Breathing hard, I clung to my large branch and let the tree take me on a roller coaster ride through the Midlands as it ported and pivoted
through a hundred different spots.
The landscape shifts were unnerving at first, but they were so frequent that they quickly became normal. And they were...tiled. The tiles weren't the same size—one could be a few inches, another a hundred yards, but each tiled section of earth moved, collapsed, and reformed as a unit as if it was a piece on a game board.
The shifts themselves were not a problem once I became used to them. What I could never count on was what I would shift next to—like a yeti or chupacabra.
Two students died during my first two days of reconnaissance, their companions whisking them to medical. I stayed as far from anyone or anything as I could get, which usually meant perched up a tree. There was a vast ecosystem that lived in the canopies, though. Like firesnakes. And lizards and monkeys who moved like lightning and threw magic.

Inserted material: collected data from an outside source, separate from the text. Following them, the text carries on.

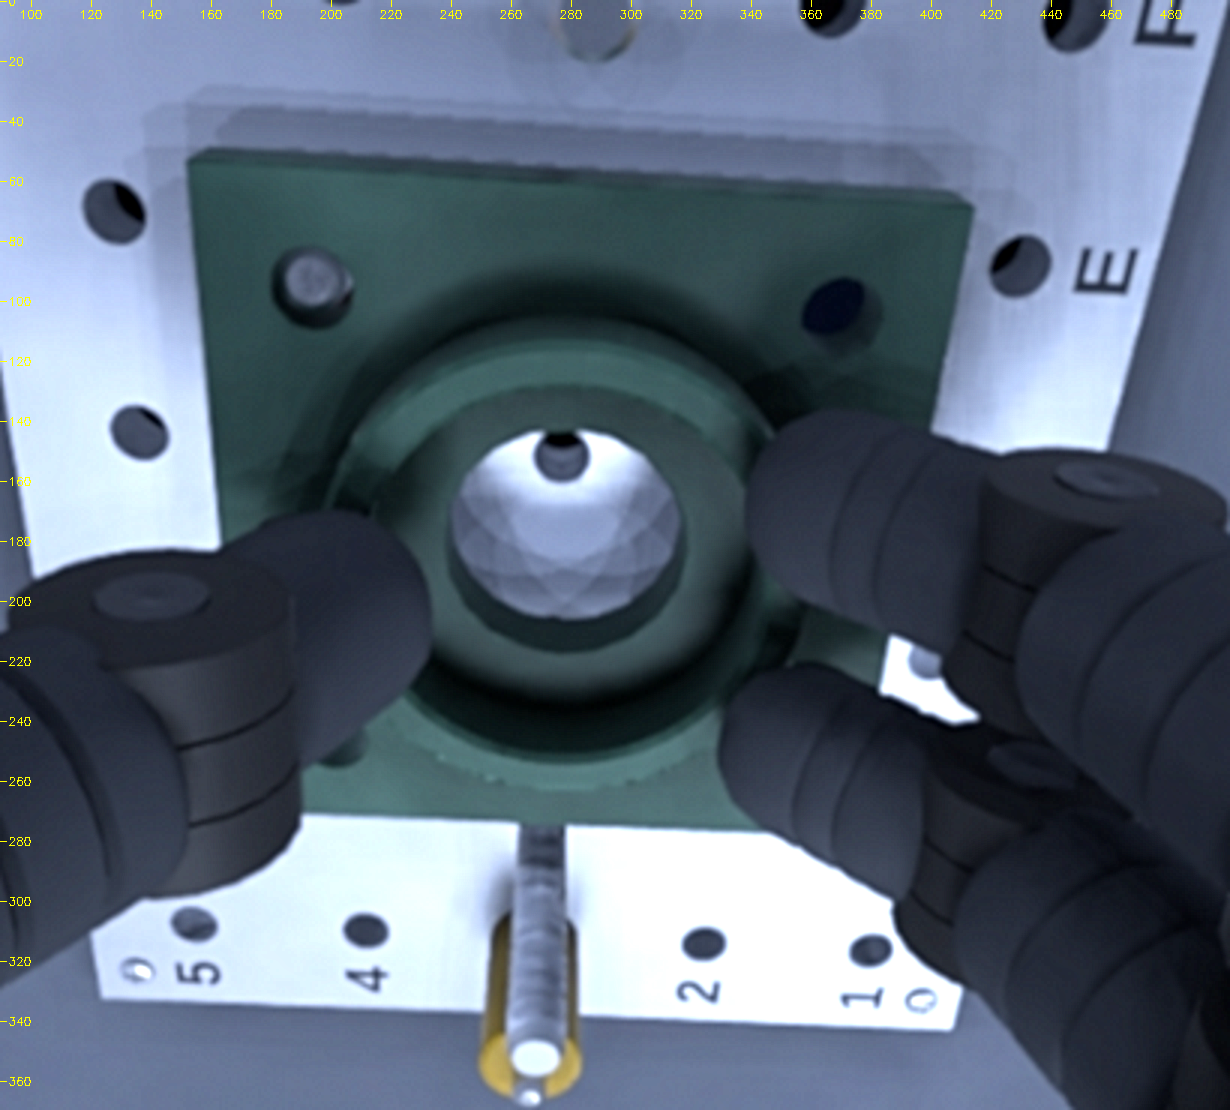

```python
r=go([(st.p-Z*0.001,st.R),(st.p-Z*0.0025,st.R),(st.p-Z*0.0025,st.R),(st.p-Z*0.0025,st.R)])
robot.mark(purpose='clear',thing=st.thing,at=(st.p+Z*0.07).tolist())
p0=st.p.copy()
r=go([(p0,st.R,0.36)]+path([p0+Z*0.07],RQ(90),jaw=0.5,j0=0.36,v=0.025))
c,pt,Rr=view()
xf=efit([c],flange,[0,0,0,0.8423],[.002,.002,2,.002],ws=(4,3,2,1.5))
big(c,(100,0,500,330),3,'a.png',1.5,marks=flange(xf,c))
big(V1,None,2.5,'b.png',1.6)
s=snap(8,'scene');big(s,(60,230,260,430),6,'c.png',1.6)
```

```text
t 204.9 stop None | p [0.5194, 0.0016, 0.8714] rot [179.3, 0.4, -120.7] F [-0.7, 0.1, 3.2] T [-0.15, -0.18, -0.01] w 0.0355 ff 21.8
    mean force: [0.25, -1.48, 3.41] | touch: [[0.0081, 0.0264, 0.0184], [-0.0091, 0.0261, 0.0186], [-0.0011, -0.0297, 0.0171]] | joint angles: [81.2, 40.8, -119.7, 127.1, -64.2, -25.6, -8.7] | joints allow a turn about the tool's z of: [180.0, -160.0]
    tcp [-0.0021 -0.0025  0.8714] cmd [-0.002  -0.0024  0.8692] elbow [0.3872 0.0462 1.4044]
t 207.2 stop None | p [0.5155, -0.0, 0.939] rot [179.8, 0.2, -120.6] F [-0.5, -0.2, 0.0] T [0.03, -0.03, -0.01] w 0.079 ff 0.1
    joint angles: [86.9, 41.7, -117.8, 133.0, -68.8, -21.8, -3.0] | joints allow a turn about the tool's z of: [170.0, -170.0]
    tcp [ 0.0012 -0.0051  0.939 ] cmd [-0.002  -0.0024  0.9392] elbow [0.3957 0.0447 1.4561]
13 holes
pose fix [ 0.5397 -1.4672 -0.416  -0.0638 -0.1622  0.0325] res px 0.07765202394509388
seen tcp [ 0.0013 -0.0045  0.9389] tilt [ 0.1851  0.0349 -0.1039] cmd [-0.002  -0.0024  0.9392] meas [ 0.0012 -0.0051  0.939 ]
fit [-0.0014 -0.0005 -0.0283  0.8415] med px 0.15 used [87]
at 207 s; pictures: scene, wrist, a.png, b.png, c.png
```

And some of the trees...had a sweet tooth for mages. Ensuing nightmares of barked tongues and grasping branches caused me to examine trees carefully. Christian's voice was always most upset and insane after a mage-eating tree episode. That feeling of being trapped was bad for both of us.
Guard Rock had emerged from under the bed and tucked himself into my bag after my first eventful day. As if he had read my need, he had been my constant companion in the Midlands ever since. He was quick with his pencil jab and proved to be a good listener, occasionally gesturing to me with a small rock hand.
I had never dodged and dived so much in my life—not even in Draeger's training or running drills with Christian. I had been accosted by no less than fifteen unknown-to-me species of animals and plants.
Since the territory was a hotbed of churning energy and magic activity, the levels sometimes attracted attention from those pursuing adventure. Students traveled in groups, though, since death here was off the Academy’s radar. Even some of the gutsier combat mages, who came here to train, did so in pairs, just in case.